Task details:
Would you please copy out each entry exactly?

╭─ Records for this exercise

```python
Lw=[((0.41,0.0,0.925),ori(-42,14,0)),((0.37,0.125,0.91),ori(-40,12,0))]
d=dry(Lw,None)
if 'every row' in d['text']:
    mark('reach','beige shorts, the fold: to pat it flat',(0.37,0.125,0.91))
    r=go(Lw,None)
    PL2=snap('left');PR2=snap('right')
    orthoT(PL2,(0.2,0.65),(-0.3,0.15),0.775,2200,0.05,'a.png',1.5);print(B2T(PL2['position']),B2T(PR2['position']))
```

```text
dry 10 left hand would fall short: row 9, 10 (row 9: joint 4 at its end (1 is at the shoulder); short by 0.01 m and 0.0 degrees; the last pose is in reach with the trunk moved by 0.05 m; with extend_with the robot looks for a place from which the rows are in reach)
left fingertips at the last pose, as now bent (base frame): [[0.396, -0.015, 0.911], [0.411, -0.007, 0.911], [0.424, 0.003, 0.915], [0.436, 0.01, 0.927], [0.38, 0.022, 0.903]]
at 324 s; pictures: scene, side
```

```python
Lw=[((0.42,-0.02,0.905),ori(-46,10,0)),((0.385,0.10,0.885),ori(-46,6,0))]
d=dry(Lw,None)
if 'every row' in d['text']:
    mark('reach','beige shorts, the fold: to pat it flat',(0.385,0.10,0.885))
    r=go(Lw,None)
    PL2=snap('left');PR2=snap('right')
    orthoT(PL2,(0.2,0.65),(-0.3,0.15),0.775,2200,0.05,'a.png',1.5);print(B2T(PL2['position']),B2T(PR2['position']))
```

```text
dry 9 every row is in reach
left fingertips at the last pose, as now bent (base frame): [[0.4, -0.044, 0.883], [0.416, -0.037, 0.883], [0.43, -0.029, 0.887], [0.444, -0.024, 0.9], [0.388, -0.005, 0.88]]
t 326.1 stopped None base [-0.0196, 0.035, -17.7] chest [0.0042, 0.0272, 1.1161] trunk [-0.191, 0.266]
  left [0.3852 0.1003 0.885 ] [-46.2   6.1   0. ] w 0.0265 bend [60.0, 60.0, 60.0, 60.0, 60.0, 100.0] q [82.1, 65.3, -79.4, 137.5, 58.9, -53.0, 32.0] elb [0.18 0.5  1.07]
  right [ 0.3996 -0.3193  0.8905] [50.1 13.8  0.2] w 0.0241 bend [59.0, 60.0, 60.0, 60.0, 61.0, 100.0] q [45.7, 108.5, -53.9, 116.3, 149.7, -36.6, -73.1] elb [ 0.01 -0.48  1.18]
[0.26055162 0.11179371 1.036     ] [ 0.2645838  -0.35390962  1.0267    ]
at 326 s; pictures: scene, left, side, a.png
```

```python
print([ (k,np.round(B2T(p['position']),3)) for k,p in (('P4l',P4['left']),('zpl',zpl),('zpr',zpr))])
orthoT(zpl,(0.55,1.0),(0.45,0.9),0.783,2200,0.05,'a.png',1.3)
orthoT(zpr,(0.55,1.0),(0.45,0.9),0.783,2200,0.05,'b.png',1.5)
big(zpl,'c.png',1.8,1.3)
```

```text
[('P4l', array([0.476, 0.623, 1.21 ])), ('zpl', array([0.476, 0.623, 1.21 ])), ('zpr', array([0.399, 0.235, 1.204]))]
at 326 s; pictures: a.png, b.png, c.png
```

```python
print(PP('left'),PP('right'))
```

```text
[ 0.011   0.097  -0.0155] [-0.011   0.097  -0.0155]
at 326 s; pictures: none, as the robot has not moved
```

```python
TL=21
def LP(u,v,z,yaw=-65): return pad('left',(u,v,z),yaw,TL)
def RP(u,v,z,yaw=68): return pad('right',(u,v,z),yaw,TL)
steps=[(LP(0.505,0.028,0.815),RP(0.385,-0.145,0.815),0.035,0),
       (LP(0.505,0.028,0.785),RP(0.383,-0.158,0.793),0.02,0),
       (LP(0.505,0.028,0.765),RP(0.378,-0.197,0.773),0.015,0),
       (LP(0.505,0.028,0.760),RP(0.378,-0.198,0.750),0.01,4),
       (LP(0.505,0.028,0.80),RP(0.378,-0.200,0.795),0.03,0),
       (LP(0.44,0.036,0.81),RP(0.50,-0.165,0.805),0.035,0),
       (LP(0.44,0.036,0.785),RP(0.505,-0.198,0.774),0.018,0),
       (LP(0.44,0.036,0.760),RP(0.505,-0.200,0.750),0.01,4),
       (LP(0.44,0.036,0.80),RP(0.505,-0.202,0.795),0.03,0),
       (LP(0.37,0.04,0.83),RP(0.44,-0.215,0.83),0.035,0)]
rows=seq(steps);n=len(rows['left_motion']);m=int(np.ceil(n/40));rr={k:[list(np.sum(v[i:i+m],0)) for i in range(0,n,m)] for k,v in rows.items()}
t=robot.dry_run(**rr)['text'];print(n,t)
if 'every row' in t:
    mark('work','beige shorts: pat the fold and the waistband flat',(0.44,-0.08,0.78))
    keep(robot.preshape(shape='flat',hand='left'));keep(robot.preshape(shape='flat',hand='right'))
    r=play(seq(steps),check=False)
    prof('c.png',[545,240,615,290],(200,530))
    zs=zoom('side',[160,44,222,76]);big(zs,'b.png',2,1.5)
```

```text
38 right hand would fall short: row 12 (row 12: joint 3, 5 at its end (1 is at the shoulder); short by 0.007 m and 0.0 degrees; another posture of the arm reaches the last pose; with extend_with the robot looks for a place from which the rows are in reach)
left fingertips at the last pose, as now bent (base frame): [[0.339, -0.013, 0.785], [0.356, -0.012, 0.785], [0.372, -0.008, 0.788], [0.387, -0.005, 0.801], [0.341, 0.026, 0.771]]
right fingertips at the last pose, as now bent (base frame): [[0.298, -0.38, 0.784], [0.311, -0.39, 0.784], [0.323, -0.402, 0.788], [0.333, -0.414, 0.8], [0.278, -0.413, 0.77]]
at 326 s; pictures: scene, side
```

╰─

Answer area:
```python
Lw=[((0.41,0.0,0.925),ori(-42,14,0)),((0.37,0.125,0.91),ori(-40,12,0))]
d=dry(Lw,None)
if 'every row' in d['text']:
    mark('reach','beige shorts, the fold: to pat it flat',(0.37,0.125,0.91))
    r=go(Lw,None)
    PL2=snap('left');PR2=snap('right')
    orthoT(PL2,(0.2,0.65),(-0.3,0.15),0.775,2200,0.05,'a.png',1.5);print(B2T(PL2['position']),B2T(PR2['position']))
```

```text
dry 10 left hand would fall short: row 9, 10 (row 9: joint 4 at its end (1 is at the shoulder); short by 0.01 m and 0.0 degrees; the last pose is in reach with the trunk moved by 0.05 m; with extend_with the robot looks for a place from which the rows are in reach)
left fingertips at the last pose, as now bent (base frame): [[0.396, -0.015, 0.911], [0.411, -0.007, 0.911], [0.424, 0.003, 0.915], [0.436, 0.01, 0.927], [0.38, 0.022, 0.903]]
at 324 s; pictures: scene, side
```

```python
Lw=[((0.42,-0.02,0.905),ori(-46,10,0)),((0.385,0.10,0.885),ori(-46,6,0))]
d=dry(Lw,None)
if 'every row' in d['text']:
    mark('reach','beige shorts, the fold: to pat it flat',(0.385,0.10,0.885))
    r=go(Lw,None)
    PL2=snap('left');PR2=snap('right')
    orthoT(PL2,(0.2,0.65),(-0.3,0.15),0.775,2200,0.05,'a.png',1.5);print(B2T(PL2['position']),B2T(PR2['position']))
```

```text
dry 9 every row is in reach
left fingertips at the last pose, as now bent (base frame): [[0.4, -0.044, 0.883], [0.416, -0.037, 0.883], [0.43, -0.029, 0.887], [0.444, -0.024, 0.9], [0.388, -0.005, 0.88]]
t 326.1 stopped None base [-0.0196, 0.035, -17.7] chest [0.0042, 0.0272, 1.1161] trunk [-0.191, 0.266]
  left [0.3852 0.1003 0.885 ] [-46.2   6.1   0. ] w 0.0265 bend [60.0, 60.0, 60.0, 60.0, 60.0, 100.0] q [82.1, 65.3, -79.4, 137.5, 58.9, -53.0, 32.0] elb [0.18 0.5  1.07]
  right [ 0.3996 -0.3193  0.8905] [50.1 13.8  0.2] w 0.0241 bend [59.0, 60.0, 60.0, 60.0, 61.0, 100.0] q [45.7, 108.5, -53.9, 116.3, 149.7, -36.6, -73.1] elb [ 0.01 -0.48  1.18]
[0.26055162 0.11179371 1.036     ] [ 0.2645838  -0.35390962  1.0267    ]
at 326 s; pictures: scene, left, side, a.png
```

```python
print([ (k,np.round(B2T(p['position']),3)) for k,p in (('P4l',P4['left']),('zpl',zpl),('zpr',zpr))])
orthoT(zpl,(0.55,1.0),(0.45,0.9),0.783,2200,0.05,'a.png',1.3)
orthoT(zpr,(0.55,1.0),(0.45,0.9),0.783,2200,0.05,'b.png',1.5)
big(zpl,'c.png',1.8,1.3)
```

```text
[('P4l', array([0.476, 0.623, 1.21 ])), ('zpl', array([0.476, 0.623, 1.21 ])), ('zpr', array([0.399, 0.235, 1.204]))]
at 326 s; pictures: a.png, b.png, c.png
```

```python
print(PP('left'),PP('right'))
```

```text
[ 0.011   0.097  -0.0155] [-0.011   0.097  -0.0155]
at 326 s; pictures: none, as the robot has not moved
```

```python
TL=21
def LP(u,v,z,yaw=-65): return pad('left',(u,v,z),yaw,TL)
def RP(u,v,z,yaw=68): return pad('right',(u,v,z),yaw,TL)
steps=[(LP(0.505,0.028,0.815),RP(0.385,-0.145,0.815),0.035,0),
       (LP(0.505,0.028,0.785),RP(0.383,-0.158,0.793),0.02,0),
       (LP(0.505,0.028,0.765),RP(0.378,-0.197,0.773),0.015,0),
       (LP(0.505,0.028,0.760),RP(0.378,-0.198,0.750),0.01,4),
       (LP(0.505,0.028,0.80),RP(0.378,-0.200,0.795),0.03,0),
       (LP(0.44,0.036,0.81),RP(0.50,-0.165,0.805),0.035,0),
       (LP(0.44,0.036,0.785),RP(0.505,-0.198,0.774),0.018,0),
       (LP(0.44,0.036,0.760),RP(0.505,-0.200,0.750),0.01,4),
       (LP(0.44,0.036,0.80),RP(0.505,-0.202,0.795),0.03,0),
       (LP(0.37,0.04,0.83),RP(0.44,-0.215,0.83),0.035,0)]
rows=seq(steps);n=len(rows['left_motion']);m=int(np.ceil(n/40));rr={k:[list(np.sum(v[i:i+m],0)) for i in range(0,n,m)] for k,v in rows.items()}
t=robot.dry_run(**rr)['text'];print(n,t)
if 'every row' in t:
    mark('work','beige shorts: pat the fold and the waistband flat',(0.44,-0.08,0.78))
    keep(robot.preshape(shape='flat',hand='left'));keep(robot.preshape(shape='flat',hand='right'))
    r=play(seq(steps),check=False)
    prof('c.png',[545,240,615,290],(200,530))
    zs=zoom('side',[160,44,222,76]);big(zs,'b.png',2,1.5)
```

```text
38 right hand would fall short: row 12 (row 12: joint 3, 5 at its end (1 is at the shoulder); short by 0.007 m and 0.0 degrees; another posture of the arm reaches the last pose; with extend_with the robot looks for a place from which the rows are in reach)
left fingertips at the last pose, as now bent (base frame): [[0.339, -0.013, 0.785], [0.356, -0.012, 0.785], [0.372, -0.008, 0.788], [0.387, -0.005, 0.801], [0.341, 0.026, 0.771]]
right fingertips at the last pose, as now bent (base frame): [[0.298, -0.38, 0.784], [0.311, -0.39, 0.784], [0.323, -0.402, 0.788], [0.333, -0.414, 0.8], [0.278, -0.413, 0.77]]
at 326 s; pictures: scene, side
```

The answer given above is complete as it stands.